Wish you were here! Conference celebrates the postcard
By: Alison Field
Last updated: Wednesday, 23 March 2011

A lament for a long-dead hamster, a tale of gondola-travelling geese and a humorous SOS from a plane-crash survivor at sea are among the weird and wonderful entries to a unique postcard competition at Sussex.
More than 100 writers, artists, publishers and academics will be attending 'Picture This: Postcards and letters beyond text' to consider letters and postcards as literature, art and cultural phenomena.
The two-day conference, organised by Sussex students Katie Reid and Bethan Stevens, will see leading researchers share their knowledge with research students in talks, seminars and workshops on archive collections, fiction and literary criticism and art.
The postcard competition, run in collaboration with publishers Myriad Editions, aimed to find the best pieces of creative writing produced on the back of a postcard.
The varied entries feature poems, short stories, original artwork and photos and humorous collages.
The best of them will be displayed at an exhibition in the Creativity Zone, which will be open to students, staff and the public from 11am to 5pm on Friday 25 March.
The entries were judged, by correspondence, by the novelist Nicola Barker, whose latest novel Burley Cross Postbox Theft is a comic tale told in letter form. The winners will be announced on the day of the exhibition.
Conference participants will be able to join a research-skills seminar at Brighton Museum, creative-practice workshops for writers, talks and seminars.
Speakers include Ann Dumas (Curator of 'The Real Van Gogh' for the Royal Academy), Professor of English and author Nicholas Royle and Professor of English and artist Marcus Wood.
Katie Reid and Bethan Stevens organised the event through correspondence, as Katie is researching at Sussex and Bethan is lecturing at Nottingham Trent.

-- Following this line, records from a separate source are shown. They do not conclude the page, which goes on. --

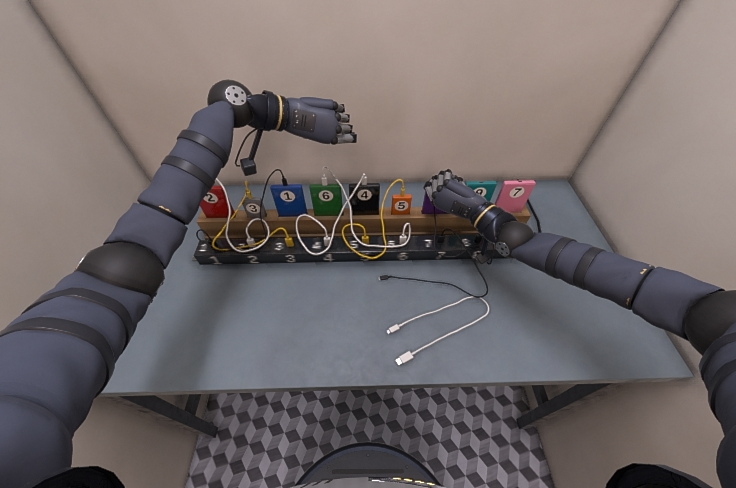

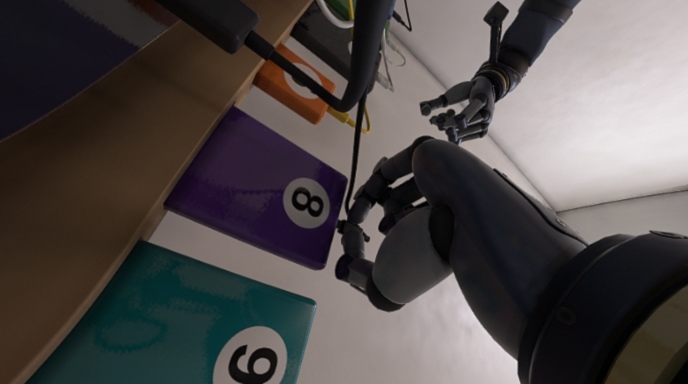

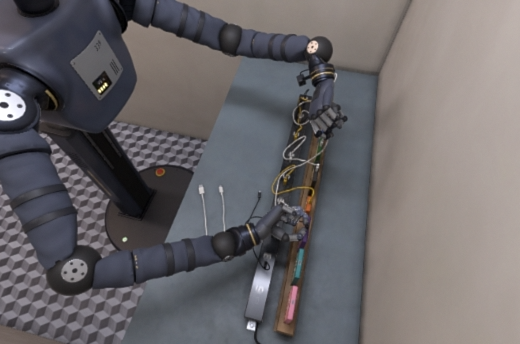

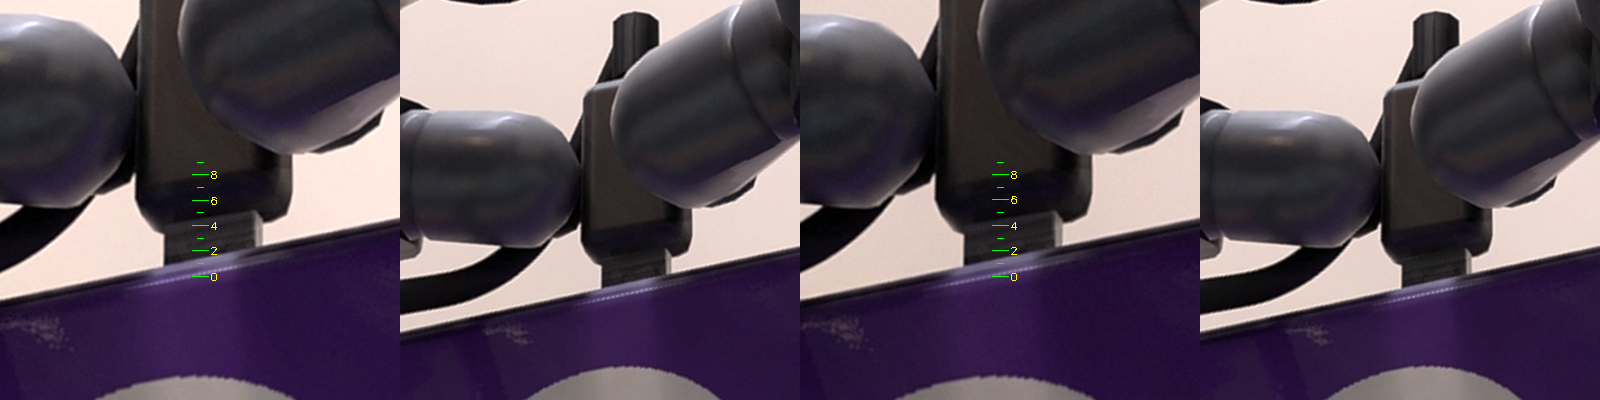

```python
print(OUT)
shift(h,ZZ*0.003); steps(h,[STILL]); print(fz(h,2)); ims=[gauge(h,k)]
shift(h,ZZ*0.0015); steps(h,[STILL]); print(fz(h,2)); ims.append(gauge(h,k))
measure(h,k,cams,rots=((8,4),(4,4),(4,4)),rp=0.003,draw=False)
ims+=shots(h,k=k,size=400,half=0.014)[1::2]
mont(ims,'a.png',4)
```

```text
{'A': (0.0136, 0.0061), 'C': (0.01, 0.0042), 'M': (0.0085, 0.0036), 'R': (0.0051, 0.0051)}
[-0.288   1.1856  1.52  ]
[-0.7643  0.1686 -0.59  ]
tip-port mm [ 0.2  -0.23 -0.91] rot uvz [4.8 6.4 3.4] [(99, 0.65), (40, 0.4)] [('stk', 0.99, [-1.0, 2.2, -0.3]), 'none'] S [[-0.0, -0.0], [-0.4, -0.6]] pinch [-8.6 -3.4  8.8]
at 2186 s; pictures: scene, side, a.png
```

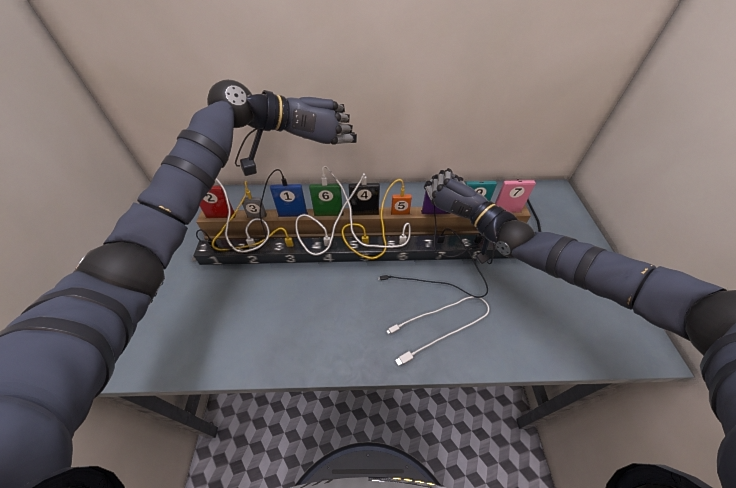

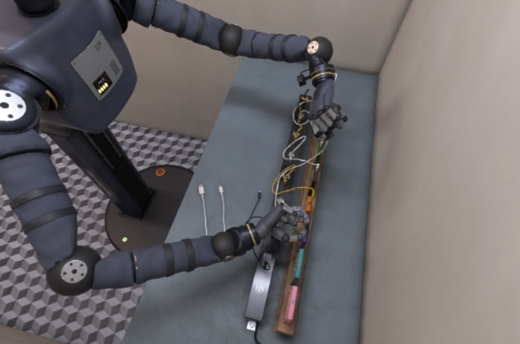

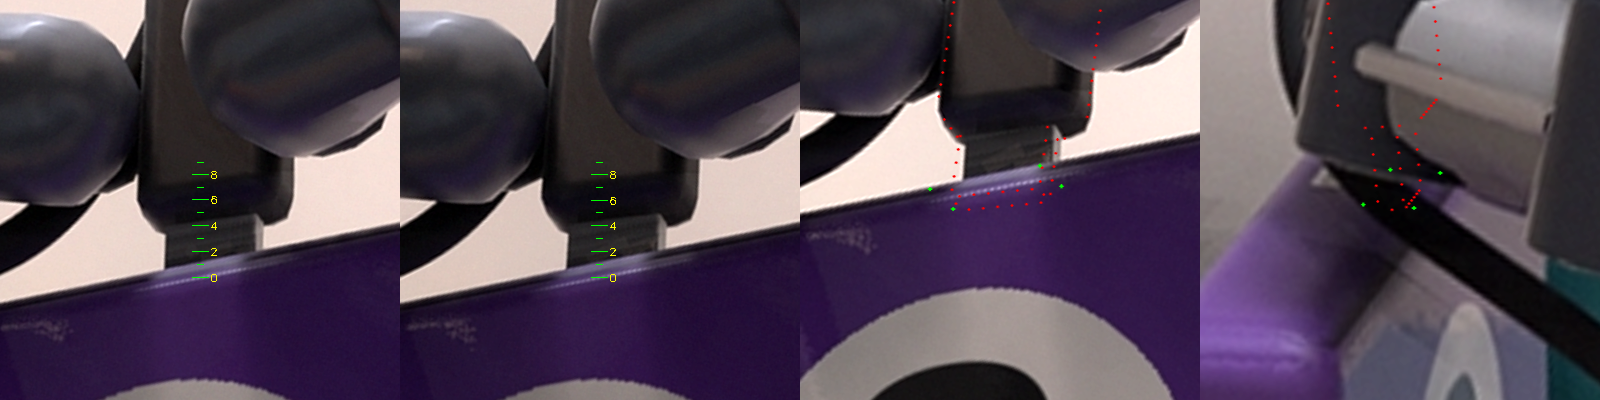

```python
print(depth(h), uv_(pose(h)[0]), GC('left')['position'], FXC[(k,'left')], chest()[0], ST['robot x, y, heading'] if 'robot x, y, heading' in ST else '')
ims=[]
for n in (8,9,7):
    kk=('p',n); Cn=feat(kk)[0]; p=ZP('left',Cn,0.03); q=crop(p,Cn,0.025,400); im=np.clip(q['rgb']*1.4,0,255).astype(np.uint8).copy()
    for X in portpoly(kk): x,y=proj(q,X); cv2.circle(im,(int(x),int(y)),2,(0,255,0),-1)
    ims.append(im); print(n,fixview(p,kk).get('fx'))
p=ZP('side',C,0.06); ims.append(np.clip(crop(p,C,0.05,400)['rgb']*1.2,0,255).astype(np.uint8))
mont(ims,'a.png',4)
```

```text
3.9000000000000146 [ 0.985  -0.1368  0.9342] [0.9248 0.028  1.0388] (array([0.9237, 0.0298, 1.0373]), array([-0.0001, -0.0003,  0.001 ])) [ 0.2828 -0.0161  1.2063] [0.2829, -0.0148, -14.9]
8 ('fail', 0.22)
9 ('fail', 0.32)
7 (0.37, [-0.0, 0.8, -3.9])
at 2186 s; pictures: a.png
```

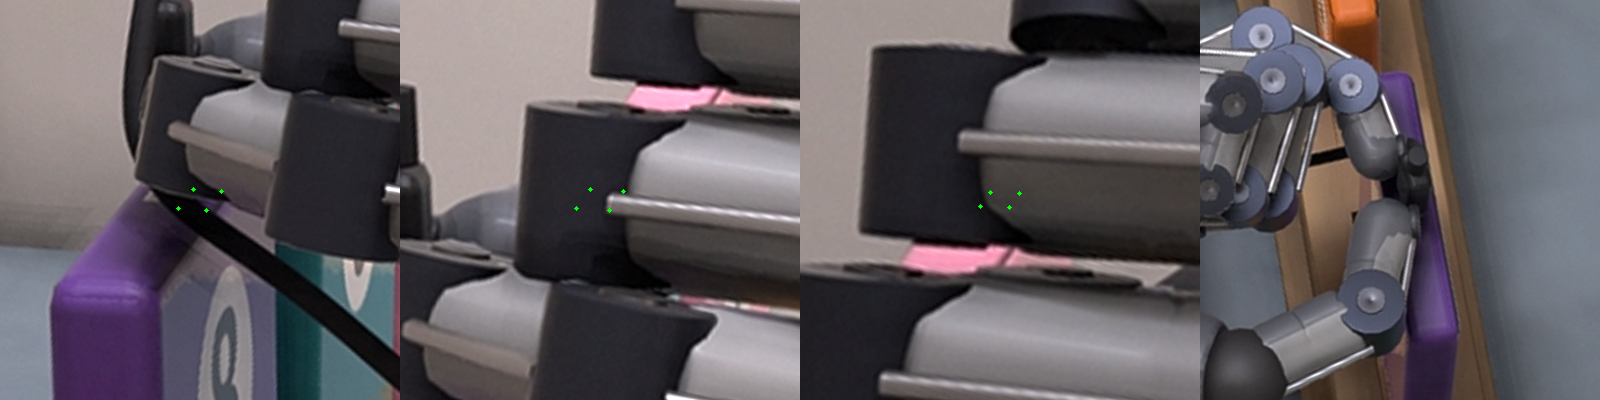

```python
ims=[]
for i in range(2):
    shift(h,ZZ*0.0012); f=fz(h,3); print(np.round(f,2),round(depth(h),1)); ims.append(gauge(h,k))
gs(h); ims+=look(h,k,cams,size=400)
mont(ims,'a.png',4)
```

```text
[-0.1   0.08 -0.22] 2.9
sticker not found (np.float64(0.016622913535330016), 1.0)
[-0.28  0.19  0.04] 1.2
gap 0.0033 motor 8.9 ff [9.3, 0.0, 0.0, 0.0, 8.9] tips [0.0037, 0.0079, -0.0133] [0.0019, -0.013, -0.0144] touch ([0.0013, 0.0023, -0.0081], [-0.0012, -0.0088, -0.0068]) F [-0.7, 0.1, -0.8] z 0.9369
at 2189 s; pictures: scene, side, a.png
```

They say: "The art of letter-writing seems to be in danger of changing to the point of dying out - even sending a postcard is less popular than it used to be.
"We hope that this conference will celebrate the true art of letters and postcards as repositories of wit and reflection, revelation and original thought and that, alongside the competition, we can re-make and talk about them in new and contemporary ways.
"Judging by the enthusiasm of our competition entrants, the postcards competition and exhibition might become a regular event."
The conference was organised with help from the School of English, the Doctoral School and the 'Beyond Text programme' of the Arts and Humanities Research Council (AHRC).